Fishing in the lesbian internet dating goldfish bowl

I have done more internet dating than anybody should ever have to in their whole life.

I’ve gone with serious profiles (forget it), poems as profiles (lots of interest but rarely suitable) and funny but slightly obscure profiles (if they don’t get it, well, reality is we won’t get on anyway).

Suffice to say none of these has been staggeringly successful . In fact the most successful was much more of a cut to the chase quick meet off a site which  might as well have been called fancyashag.com, which ended up lasting a year. I’ve met them all- all fellas, all shapes and sizes, with increasing desperation at the futility of it all. 

The thing about internet dating is that it’s so throwaway. Quick look. No? Flick. Next. No. Flick. You don’t know them. They’re not people, just commodities to browse like an estate agents window .   There are hundreds, thousands more . Meet one in the flesh and your fate is decided  in the first two minutes.

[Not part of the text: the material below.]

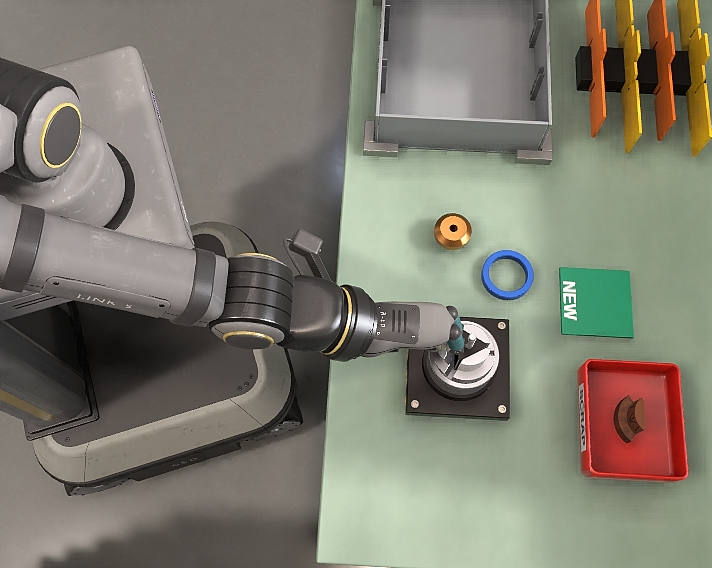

Not perfect? Hundreds more to try. Flick. Flick. Flick. 

Embarking on internet dating lesbian style,  it’s a different game. Profiles number in the hundreds not the thousands, and only a handful realistically in the running. It became abundantly clear that you  can’t afford to chuck people away for spurious reasons  – there just aren’t enough of them.

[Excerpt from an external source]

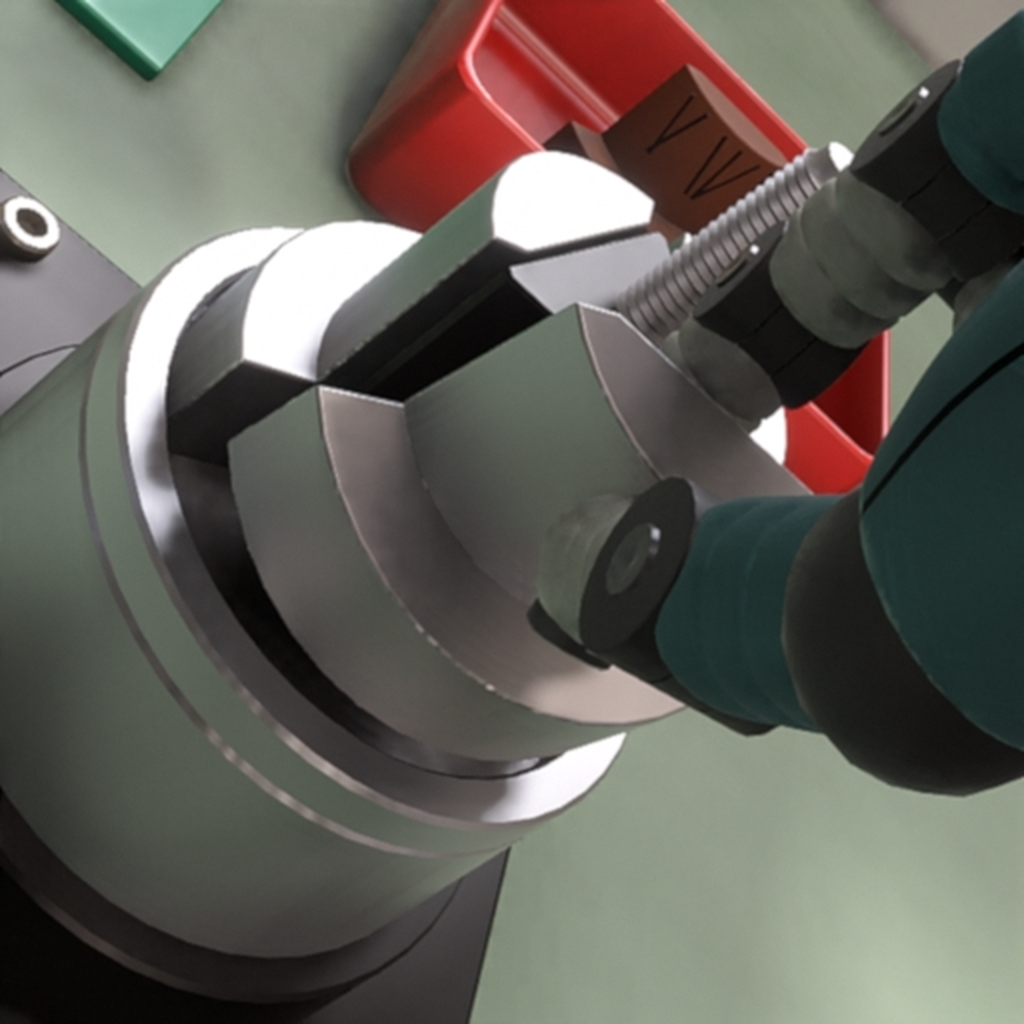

The question  was how to approach it. First off, the crucial matter of photos. I settle eventually on me looking intrepid half way up a mountain, me looking cultured  at historic sites of interest, and me in a dress looking quite hot actually if you don’t mind me saying so, just so you know yes I sometimes wear a dress. Right. Well that took about four hours longer than it was supposed to. 

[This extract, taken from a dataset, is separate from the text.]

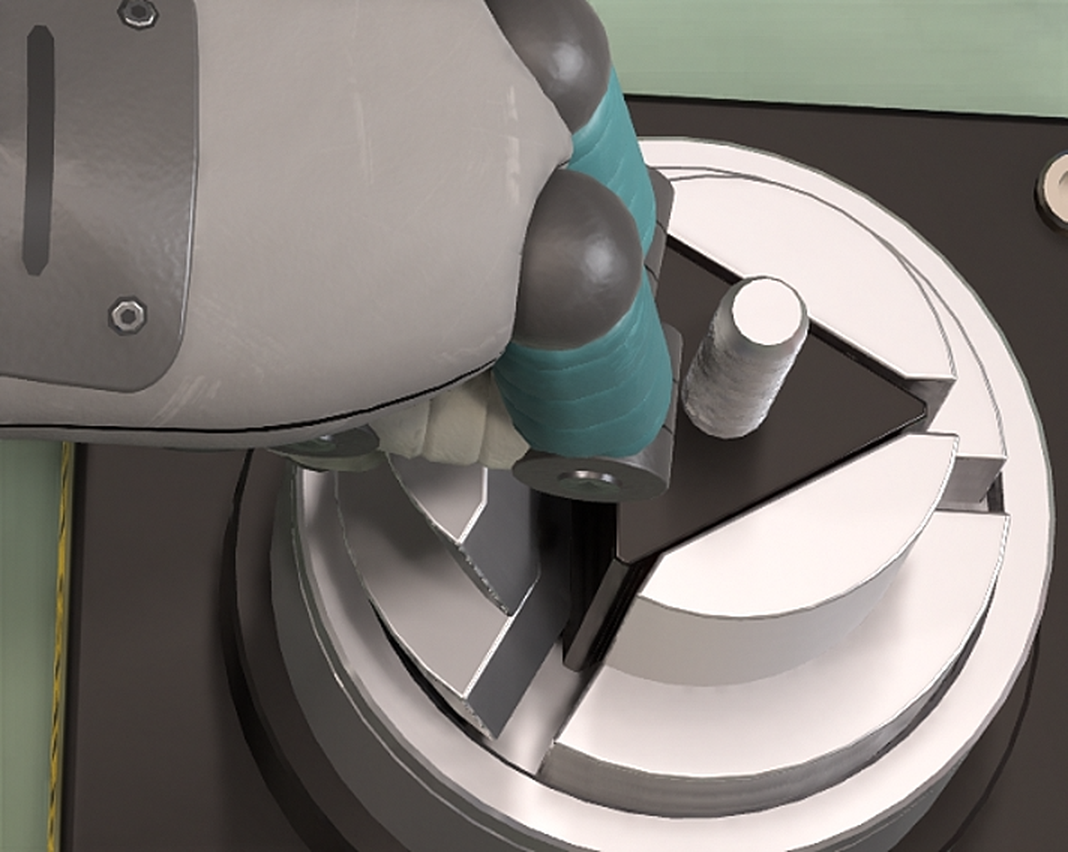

Then the words. First try- too flippant. Next one, too wordy. Keep it short, keep it witty I thought. Pique their interest. Come into my parlour said the spider to the fly – come, come, my pretty. 

Finally, five versions later, unleashed upon the world I winked,  smiled and fairly regularly hid.

In the big heterosexual internet pond there is always another. Flick flick flick. In the small lesbian goldfish bowl, even in one of the biggest and most diverse cities on the planet, you can’t afford to be throwing any of the decent ones back in. 

It worked. I think I hooked a good one. I can’t remember who winked first but we’ve  reeled each other in nicely. Enough fishing analogies? Perhaps. 

I take it back, internet. Not as futile as I thought.